In its interim report, published in December 2022, the commission found significant problems with the way Wales is governed within the Union and that the ‘status quo’ is not a viable or secure foundation for stability and prosperity for Wales. It set out three alternative constitutional routes for Wales. These were independence, a federal system and enhancing devolution.

The commission’s final report has concluded that all three options are viable for the long term and also argues that some urgent changes are needed to protect the status quo. These include the devolution of justice, policing and rail infrastructure to improve accountability and service delivery, as well as major changes to the way Wales is funded to ensure devolution can maximise value for money for the people of Wales.

The report also finds legislated protections for inter-governmental relations are needed to ensure that each level of government works together, but more importantly, deliver efficiently in the public interest.

Commenting on the report, First Minister Mark Drakeford said: “This is an important moment in the debate around our constitutional journey and we will give careful consideration to the report’s recommendations.”

Speaking about the findings and timing of the commission’s final report, Co-Chair Professor Laura McAllister, of the University’s Wales Governance Centre, said: “Almost a quarter of a century has passed since powers were first devolved to Wales and this was the right time to have this national conversation with the people of Wales about the next steps in our constitutional journey. Many citizens we have spoken to were not even born at the point that devolution began, while many others have seen changes to how Wales is run in the last 25 years and have opinions on what can be done better or differently.

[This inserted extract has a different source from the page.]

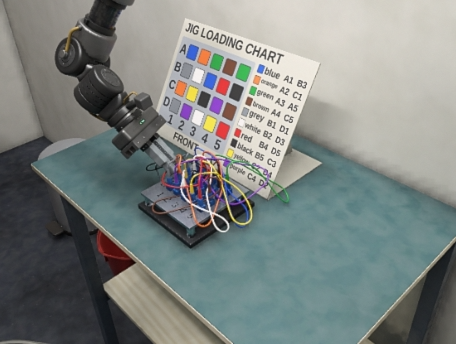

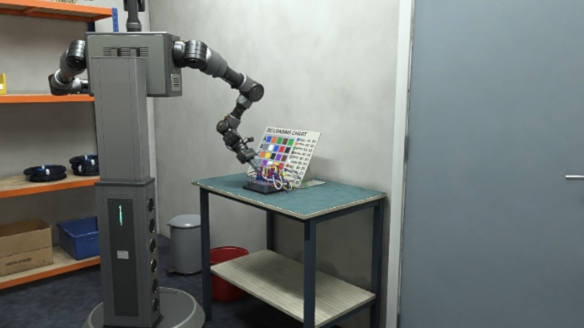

“Through our work, it became clear that the status quo is not sustainable and the needs of the people of Wales are not being met. If Welsh devolution, even as it stands, is to be protected, these changes must take place urgently. We can then look further ahead at these 3 possible routes for Wales’ future, each of which clearly have both challenges and opportunities.

“It’s vital that this report acts as an impetus for change for the people of Wales in the future and we want the conversation to continue. We’ve kickstarted what we hope will be an even bigger, wider dialogue to involve people in future decision making.”